Cancer is a highly complex genetic disease caused by certain gene mutations. This thesis focuses on two critical categories of association studies for human cancers: associations between tumor metabolic subtypes and various other cancer aspects, and associations between somatic mutations and germline variations.

In the first category, we classify metabolic expression subtypes in multiple TCGA (the Cancer Genome Atlas) cancer types, identify consistent prognostic patterns, and analyze master regulators of metabolic subtypes. We apply various statistical methods to study the associations between the metabolic expression subtypes and patients' survival, somatic mutations, copy number variations, and hallmark pathways. The results show that the metabolic expression subtypes are extensively correlated with patients' survival. The work gives a systematic view of metabolic heterogeneity and indicates the values of metabolic expression subtypes as predictive, prognostic, and therapeutic markers.

In the second category, we design data-adaptive and pathway-based large-sample score test methods for association studies between somatic mutations and germline variations. A combination of multiple statistical techniques is used. Extensive information aggregation at both SNP and gene levels is involved. p-values from different parameters are combined to yield data-adaptive tests for somatic mutations and germline variations. To avoid using too many parameters so as to reduce costs, a randomized low-rank parameter preselection strategy is proposed to predict parameters that are likely more effective. In comparison with some commonly used methods, our data-adaptive somatic mutations/germline variations test methods are much more flexible, can apply to multiple germline SNPs/genes/pathways, and generally have much higher statistical powers.

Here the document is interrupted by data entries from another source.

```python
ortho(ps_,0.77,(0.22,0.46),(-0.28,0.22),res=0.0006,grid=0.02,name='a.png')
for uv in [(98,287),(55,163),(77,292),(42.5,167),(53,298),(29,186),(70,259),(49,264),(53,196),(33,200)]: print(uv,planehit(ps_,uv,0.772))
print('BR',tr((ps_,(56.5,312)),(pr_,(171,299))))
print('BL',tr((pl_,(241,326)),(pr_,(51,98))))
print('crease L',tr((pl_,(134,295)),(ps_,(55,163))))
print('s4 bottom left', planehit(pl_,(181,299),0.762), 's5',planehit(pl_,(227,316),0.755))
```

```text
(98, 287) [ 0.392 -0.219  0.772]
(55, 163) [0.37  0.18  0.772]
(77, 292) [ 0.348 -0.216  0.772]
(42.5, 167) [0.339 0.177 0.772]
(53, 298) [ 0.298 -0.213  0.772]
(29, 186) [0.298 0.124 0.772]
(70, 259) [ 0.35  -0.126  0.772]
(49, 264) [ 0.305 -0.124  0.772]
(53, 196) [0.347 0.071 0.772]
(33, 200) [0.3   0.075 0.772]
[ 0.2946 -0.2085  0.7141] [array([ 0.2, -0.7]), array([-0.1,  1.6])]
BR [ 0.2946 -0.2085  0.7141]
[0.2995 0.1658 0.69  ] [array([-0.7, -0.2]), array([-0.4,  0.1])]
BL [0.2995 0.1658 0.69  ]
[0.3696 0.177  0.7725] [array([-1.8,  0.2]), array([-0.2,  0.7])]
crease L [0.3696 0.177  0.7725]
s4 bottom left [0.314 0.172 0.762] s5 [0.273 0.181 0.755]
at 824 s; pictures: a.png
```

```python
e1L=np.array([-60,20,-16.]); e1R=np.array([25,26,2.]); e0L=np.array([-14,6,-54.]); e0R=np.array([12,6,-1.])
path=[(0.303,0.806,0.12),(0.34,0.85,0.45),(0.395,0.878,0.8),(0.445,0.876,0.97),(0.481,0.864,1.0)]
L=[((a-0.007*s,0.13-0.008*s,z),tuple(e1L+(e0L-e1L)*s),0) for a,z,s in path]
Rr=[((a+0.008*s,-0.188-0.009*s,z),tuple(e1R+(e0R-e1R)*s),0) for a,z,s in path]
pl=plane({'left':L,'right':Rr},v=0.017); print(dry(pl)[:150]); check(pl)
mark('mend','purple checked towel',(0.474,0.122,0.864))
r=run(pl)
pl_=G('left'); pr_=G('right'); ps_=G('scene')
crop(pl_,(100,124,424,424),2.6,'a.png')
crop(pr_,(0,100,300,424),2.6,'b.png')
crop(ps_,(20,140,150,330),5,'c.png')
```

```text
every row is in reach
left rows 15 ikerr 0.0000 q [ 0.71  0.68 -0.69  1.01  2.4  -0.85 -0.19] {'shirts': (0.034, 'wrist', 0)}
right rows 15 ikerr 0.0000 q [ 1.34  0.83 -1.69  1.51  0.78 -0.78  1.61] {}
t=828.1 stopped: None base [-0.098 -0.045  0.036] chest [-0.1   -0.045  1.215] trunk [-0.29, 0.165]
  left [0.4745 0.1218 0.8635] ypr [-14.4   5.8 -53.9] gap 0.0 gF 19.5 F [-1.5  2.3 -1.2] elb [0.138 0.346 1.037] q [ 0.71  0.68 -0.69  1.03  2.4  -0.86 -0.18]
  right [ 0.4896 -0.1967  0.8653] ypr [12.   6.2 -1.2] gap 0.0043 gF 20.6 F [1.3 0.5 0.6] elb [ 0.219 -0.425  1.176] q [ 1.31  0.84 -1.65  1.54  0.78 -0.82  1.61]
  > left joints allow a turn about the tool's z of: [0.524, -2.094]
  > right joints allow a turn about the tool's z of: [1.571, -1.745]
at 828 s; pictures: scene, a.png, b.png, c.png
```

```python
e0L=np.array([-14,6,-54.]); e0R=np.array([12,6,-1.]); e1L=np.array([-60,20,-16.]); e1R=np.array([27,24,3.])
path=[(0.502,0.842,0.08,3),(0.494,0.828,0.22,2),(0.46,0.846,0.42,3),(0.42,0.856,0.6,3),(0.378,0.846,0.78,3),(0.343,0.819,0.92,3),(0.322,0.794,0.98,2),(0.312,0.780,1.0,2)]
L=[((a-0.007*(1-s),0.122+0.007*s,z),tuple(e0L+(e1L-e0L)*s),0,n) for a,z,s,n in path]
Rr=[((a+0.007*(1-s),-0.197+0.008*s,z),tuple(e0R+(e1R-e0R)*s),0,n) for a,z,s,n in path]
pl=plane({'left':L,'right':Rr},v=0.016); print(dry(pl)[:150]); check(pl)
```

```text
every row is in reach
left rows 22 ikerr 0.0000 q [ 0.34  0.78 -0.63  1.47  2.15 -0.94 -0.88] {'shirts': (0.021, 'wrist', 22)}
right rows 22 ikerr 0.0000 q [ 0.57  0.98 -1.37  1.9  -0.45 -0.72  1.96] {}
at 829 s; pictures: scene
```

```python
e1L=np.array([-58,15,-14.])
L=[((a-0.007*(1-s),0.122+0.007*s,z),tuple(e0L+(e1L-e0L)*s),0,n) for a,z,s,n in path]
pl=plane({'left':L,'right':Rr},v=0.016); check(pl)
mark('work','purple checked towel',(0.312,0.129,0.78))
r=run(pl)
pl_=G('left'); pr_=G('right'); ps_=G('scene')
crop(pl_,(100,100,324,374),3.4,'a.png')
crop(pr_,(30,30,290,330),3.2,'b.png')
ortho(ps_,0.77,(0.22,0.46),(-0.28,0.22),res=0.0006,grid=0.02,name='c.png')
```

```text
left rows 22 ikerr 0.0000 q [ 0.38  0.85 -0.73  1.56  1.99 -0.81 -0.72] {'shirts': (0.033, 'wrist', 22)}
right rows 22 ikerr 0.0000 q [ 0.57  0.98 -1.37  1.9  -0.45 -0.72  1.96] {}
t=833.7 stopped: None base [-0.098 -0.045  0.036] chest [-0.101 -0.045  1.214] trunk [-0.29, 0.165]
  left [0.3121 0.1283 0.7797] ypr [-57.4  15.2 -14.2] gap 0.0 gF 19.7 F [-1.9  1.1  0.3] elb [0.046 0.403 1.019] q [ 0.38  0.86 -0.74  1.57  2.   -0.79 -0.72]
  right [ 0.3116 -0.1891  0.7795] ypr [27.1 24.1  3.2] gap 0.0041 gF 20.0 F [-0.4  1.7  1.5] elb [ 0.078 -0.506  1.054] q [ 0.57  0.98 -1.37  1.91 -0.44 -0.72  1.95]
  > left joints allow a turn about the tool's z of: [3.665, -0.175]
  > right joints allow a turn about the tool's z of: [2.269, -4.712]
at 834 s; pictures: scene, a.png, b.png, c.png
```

The test models are applied to both simulations and real-world ICGC (International Cancer Genome Consortium) datasets. For the ICGC data, a sequence of filtering, screening, and processing techniques is applied, followed by extensive association studies with our models. Our studies systematically identify the associations between various germline variations and somatic mutations across different cancer types.

Our research provides valuable statistical tools for cancer risk prediction. The work leads to deeper understanding of molecular mechanisms of specific cancer genes and brings new insights into the development of novel cancer therapy.